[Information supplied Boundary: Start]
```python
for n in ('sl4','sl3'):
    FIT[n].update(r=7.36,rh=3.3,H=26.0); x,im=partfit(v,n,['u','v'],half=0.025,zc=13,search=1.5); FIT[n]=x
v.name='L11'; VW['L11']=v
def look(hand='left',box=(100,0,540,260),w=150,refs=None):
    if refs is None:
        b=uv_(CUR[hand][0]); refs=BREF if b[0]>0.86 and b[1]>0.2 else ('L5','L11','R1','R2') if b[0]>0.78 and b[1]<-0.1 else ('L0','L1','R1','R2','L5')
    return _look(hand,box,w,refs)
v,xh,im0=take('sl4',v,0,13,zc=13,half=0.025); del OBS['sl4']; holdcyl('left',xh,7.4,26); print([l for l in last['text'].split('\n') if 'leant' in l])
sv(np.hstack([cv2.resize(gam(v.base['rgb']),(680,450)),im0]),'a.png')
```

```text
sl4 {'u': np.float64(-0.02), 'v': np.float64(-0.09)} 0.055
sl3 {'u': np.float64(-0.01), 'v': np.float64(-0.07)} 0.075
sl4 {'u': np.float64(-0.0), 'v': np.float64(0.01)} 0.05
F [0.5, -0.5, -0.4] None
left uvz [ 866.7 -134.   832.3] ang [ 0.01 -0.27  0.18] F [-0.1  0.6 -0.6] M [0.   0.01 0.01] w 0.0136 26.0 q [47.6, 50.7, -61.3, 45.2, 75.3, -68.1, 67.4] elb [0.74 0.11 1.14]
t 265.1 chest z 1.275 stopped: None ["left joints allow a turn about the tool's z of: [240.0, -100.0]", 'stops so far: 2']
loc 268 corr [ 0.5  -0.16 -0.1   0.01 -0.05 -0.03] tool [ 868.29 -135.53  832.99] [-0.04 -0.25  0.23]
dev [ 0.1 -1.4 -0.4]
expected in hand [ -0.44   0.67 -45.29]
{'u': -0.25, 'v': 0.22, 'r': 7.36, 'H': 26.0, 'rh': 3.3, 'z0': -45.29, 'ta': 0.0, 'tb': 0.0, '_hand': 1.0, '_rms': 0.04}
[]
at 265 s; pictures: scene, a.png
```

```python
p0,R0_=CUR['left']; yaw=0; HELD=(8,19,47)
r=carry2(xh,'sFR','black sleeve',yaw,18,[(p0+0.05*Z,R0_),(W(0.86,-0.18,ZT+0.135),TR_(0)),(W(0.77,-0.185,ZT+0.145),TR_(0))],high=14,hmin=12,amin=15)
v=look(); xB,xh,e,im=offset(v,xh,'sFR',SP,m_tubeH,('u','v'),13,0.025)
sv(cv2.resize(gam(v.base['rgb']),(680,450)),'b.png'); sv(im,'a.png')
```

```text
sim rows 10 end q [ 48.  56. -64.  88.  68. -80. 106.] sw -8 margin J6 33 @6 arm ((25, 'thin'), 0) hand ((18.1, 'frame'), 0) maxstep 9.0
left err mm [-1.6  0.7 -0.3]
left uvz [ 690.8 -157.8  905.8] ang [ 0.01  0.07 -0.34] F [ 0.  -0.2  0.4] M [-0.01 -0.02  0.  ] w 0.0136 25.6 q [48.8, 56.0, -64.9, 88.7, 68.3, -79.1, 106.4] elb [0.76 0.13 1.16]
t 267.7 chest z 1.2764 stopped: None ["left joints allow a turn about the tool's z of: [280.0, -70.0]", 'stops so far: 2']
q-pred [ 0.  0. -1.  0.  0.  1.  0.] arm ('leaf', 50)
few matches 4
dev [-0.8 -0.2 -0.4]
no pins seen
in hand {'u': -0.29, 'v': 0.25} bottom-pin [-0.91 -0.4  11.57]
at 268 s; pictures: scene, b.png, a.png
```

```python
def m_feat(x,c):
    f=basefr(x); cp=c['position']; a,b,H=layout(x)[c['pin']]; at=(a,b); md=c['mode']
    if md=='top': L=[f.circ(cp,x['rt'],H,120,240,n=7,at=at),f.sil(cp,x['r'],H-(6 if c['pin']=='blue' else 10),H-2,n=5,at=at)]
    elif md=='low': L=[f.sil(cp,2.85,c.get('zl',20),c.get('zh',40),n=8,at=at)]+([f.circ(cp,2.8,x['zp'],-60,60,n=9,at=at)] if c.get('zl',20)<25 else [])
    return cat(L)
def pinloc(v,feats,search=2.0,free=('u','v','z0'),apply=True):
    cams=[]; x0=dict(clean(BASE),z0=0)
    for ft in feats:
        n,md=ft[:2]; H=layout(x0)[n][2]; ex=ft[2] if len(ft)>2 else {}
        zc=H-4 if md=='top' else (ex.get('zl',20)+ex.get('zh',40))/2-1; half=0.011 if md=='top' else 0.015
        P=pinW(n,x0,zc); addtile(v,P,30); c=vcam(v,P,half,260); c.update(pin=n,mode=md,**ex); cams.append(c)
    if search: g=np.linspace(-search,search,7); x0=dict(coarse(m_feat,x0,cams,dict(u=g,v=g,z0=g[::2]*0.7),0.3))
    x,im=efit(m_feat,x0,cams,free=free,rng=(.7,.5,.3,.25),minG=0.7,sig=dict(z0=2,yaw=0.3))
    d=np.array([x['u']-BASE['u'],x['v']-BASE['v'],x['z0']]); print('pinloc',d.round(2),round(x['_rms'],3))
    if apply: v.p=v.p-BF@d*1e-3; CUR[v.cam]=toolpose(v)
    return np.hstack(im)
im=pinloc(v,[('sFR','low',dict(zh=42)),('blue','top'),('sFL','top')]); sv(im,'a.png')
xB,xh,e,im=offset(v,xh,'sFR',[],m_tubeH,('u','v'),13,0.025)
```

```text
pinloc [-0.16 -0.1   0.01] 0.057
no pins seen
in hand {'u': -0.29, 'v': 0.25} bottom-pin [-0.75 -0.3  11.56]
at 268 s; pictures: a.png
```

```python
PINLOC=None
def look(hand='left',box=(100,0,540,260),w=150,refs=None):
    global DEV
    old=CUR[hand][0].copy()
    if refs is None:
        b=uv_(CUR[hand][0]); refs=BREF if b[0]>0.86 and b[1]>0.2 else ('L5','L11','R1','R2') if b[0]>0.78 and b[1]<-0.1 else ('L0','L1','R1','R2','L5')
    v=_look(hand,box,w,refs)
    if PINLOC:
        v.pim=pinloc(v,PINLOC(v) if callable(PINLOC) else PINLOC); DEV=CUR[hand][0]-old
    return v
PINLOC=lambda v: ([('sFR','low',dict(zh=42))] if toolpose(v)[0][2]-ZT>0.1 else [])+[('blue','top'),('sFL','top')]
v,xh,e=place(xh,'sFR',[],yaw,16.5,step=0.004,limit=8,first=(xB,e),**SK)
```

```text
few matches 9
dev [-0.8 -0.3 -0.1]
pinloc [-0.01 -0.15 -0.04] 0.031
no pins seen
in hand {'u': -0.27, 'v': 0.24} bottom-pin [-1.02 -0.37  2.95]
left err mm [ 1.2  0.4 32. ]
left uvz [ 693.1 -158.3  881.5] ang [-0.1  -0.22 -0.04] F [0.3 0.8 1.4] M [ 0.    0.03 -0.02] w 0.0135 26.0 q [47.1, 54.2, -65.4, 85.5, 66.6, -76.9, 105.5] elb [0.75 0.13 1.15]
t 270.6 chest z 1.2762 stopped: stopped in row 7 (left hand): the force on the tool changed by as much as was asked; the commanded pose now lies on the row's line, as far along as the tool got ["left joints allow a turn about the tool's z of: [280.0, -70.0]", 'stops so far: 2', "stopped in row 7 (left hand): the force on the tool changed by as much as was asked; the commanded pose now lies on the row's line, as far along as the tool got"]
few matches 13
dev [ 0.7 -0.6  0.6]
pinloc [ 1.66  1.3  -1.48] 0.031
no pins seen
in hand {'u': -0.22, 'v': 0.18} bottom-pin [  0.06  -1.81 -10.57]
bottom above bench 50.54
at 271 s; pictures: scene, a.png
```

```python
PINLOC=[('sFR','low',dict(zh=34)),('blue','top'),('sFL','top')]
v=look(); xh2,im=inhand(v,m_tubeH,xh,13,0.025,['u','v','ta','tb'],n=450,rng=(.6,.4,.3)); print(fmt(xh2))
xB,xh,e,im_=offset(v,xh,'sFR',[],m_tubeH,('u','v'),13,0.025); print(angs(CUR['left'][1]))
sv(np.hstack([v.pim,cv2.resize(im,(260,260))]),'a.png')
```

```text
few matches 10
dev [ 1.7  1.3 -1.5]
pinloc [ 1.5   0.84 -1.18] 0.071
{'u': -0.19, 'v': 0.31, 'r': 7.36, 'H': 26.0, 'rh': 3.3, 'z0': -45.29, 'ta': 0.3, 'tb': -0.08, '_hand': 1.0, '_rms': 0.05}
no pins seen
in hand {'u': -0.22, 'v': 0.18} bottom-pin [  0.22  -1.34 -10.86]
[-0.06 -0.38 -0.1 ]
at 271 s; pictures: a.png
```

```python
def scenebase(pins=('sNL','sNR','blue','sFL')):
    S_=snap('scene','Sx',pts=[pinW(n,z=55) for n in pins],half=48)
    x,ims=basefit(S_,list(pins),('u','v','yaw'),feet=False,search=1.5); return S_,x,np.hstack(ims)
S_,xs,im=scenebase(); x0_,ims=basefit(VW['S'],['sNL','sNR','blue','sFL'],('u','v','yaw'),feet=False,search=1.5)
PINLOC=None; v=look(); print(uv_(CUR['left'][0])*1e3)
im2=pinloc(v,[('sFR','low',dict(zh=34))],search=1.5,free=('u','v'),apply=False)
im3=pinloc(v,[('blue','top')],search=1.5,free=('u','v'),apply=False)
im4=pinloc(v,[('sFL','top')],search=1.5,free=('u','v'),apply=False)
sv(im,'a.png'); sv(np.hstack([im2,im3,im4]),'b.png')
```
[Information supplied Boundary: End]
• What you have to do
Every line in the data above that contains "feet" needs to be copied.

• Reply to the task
    x,ims=basefit(S_,list(pins),('u','v','yaw'),feet=False,search=1.5); return S_,x,np.hstack(ims)
S_,xs,im=scenebase(); x0_,ims=basefit(VW['S'],['sNL','sNR','blue','sFL'],('u','v','yaw'),feet=False,search=1.5)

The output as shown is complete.